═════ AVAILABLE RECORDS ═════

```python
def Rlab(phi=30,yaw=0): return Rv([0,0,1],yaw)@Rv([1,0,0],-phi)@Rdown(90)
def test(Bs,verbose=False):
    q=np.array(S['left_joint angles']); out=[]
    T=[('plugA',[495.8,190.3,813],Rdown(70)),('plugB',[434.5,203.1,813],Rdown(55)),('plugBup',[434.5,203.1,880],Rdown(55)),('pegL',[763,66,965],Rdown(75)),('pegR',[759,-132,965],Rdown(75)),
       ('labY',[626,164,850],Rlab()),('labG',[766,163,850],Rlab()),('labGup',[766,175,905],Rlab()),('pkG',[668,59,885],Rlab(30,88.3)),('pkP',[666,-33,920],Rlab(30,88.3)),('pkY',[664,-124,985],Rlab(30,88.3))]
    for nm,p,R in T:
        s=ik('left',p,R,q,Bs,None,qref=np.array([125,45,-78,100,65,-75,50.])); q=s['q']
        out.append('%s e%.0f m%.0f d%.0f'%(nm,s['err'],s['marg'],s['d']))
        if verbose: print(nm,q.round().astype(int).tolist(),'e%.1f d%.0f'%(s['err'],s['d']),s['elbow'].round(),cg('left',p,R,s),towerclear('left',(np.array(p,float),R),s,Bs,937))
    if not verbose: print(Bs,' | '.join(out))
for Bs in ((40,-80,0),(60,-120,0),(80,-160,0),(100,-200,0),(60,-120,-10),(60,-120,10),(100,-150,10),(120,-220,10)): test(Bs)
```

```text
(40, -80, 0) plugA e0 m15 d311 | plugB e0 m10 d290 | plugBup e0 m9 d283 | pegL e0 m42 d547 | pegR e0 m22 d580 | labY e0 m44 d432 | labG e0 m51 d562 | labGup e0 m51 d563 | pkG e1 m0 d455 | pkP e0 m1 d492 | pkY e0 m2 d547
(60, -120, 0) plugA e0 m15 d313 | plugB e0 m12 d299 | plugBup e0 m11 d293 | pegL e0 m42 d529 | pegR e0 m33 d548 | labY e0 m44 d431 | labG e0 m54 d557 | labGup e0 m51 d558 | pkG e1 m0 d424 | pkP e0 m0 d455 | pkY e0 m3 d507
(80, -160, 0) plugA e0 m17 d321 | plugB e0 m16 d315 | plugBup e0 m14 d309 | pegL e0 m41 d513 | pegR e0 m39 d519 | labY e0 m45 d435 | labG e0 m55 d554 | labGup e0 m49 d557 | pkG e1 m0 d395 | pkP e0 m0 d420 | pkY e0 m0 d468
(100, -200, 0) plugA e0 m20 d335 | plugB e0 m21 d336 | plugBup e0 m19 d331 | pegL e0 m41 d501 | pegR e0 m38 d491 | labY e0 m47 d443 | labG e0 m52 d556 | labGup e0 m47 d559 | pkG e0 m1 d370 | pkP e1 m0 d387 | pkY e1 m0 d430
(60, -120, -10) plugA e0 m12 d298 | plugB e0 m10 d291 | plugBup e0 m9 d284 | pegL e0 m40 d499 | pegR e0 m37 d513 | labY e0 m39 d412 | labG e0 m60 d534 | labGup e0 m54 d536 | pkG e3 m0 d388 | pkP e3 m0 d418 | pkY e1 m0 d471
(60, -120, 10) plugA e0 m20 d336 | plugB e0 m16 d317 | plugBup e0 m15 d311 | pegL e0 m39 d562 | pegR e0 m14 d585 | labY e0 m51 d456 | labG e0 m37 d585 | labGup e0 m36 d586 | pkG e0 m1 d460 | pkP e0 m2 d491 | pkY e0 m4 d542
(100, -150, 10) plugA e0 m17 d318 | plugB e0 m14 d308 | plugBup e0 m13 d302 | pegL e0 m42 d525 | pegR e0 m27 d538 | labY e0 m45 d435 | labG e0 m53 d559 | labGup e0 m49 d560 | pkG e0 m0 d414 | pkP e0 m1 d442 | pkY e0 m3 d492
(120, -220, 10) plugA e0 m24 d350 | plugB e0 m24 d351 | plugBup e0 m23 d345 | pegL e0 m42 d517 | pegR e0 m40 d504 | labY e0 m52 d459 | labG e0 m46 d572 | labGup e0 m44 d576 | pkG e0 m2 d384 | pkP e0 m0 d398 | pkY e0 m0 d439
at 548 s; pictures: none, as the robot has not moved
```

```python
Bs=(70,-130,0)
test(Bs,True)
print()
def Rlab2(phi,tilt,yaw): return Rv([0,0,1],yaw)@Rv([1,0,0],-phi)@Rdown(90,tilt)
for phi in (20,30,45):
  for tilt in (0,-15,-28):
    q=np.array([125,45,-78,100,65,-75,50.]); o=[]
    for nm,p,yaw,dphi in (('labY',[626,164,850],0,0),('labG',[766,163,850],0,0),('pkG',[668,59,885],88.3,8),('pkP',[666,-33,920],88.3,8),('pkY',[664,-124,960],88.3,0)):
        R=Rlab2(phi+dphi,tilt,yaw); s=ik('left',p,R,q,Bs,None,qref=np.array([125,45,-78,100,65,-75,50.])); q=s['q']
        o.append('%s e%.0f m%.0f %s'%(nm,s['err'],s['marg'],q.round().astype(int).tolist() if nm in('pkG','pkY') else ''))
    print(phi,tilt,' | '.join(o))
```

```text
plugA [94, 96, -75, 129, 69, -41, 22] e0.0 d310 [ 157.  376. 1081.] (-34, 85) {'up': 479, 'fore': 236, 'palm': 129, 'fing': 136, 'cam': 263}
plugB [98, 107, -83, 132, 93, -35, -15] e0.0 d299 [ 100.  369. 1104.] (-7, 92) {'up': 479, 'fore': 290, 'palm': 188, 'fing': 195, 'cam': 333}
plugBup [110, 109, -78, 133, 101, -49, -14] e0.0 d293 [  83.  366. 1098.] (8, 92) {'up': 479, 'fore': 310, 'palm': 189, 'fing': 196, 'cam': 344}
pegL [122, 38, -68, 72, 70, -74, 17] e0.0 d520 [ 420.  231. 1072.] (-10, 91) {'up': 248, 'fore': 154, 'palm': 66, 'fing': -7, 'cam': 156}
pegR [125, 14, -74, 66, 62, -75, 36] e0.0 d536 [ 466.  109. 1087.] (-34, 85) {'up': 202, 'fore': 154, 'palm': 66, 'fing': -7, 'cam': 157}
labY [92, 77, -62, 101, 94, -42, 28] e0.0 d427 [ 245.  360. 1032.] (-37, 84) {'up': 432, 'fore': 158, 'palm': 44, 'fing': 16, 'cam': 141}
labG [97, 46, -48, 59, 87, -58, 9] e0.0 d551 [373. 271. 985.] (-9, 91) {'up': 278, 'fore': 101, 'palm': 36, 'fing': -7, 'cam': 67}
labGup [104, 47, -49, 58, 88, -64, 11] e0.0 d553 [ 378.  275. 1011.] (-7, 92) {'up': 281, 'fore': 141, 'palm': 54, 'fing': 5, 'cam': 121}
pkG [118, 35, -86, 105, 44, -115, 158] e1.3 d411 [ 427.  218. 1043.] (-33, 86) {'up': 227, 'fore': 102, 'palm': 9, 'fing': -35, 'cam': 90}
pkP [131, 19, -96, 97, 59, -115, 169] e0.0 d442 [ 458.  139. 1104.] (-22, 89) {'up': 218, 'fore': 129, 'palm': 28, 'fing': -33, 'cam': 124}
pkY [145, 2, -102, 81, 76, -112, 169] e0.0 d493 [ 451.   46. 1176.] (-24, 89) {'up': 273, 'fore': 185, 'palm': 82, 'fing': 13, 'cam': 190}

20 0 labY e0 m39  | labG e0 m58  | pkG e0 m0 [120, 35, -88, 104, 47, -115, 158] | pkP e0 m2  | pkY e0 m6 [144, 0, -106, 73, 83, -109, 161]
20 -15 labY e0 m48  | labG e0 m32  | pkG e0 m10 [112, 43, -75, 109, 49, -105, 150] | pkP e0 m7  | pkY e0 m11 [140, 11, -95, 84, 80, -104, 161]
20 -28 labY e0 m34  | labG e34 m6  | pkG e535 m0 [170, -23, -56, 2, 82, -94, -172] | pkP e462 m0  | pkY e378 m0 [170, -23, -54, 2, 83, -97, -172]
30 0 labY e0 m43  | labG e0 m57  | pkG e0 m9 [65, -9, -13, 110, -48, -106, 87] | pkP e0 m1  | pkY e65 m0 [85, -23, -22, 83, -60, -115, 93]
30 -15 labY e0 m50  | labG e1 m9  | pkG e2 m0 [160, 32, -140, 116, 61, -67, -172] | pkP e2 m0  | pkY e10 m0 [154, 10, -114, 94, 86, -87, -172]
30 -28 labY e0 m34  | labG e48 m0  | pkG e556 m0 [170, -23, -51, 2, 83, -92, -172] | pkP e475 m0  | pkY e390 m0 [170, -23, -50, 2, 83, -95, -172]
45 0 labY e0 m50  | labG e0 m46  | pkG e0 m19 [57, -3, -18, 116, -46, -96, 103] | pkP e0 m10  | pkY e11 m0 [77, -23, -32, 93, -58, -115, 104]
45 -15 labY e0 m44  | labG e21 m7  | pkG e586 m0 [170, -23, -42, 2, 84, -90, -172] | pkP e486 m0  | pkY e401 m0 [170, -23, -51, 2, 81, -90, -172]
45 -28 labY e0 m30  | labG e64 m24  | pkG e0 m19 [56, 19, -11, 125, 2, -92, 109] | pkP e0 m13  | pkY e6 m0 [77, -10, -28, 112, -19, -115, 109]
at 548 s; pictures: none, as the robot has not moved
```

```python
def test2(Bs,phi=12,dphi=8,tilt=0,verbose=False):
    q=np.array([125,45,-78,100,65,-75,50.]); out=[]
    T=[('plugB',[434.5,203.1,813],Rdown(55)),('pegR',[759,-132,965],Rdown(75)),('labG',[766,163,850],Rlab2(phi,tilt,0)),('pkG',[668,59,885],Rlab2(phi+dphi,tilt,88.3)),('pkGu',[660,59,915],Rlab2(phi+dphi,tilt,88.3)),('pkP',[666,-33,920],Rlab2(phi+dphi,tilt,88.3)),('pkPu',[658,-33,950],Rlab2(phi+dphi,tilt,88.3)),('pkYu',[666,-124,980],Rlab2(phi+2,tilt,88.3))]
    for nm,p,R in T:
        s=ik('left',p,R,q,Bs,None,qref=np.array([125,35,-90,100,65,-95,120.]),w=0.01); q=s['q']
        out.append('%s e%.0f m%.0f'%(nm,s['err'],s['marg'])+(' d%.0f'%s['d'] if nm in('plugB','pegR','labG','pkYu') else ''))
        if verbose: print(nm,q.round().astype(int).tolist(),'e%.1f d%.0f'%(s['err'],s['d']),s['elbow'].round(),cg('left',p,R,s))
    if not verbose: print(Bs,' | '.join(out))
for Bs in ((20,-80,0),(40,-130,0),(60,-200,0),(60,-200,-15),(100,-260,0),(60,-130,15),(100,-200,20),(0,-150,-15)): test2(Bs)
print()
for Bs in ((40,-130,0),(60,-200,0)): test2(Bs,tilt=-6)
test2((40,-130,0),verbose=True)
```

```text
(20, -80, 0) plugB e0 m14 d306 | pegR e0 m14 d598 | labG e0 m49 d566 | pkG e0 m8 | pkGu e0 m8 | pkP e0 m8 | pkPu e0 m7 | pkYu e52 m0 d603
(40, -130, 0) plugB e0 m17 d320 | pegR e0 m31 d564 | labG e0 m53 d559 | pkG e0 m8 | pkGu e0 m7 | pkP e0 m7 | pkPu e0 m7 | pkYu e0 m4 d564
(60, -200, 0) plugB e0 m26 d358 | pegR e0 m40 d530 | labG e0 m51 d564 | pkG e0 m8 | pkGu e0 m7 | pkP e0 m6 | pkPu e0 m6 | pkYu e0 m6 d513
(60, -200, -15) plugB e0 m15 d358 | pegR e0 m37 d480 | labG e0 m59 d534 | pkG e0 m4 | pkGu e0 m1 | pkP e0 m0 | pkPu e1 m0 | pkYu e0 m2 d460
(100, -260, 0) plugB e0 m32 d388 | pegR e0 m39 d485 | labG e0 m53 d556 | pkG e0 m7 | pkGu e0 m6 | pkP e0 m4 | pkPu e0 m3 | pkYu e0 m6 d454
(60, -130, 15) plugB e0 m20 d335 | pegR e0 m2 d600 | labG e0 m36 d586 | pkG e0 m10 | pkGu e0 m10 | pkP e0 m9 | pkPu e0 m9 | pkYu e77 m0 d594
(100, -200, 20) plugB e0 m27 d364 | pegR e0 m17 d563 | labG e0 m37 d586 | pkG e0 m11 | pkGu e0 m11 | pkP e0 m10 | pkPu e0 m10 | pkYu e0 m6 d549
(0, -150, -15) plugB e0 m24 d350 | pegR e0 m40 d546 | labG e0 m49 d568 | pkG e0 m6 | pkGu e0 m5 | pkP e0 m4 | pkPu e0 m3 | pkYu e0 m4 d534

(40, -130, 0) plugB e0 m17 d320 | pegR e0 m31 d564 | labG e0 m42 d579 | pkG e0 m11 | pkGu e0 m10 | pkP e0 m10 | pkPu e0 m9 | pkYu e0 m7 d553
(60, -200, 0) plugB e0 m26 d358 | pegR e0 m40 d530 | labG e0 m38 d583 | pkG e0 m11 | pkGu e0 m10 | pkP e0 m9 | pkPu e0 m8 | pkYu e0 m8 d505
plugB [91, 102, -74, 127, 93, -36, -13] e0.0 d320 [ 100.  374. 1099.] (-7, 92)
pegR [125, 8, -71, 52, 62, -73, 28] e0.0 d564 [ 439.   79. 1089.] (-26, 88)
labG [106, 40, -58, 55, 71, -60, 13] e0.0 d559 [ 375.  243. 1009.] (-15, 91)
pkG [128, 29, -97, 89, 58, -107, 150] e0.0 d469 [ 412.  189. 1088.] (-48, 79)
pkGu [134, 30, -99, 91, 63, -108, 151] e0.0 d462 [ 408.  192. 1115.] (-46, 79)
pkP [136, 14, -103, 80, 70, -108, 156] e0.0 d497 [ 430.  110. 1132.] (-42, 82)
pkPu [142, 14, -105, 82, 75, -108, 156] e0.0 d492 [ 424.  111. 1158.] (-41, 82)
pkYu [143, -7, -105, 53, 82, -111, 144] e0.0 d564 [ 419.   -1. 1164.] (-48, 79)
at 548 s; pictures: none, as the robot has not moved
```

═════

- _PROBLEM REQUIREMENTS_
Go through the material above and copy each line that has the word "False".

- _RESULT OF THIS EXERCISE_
def test(Bs,verbose=False):
def test2(Bs,phi=12,dphi=8,tilt=0,verbose=False):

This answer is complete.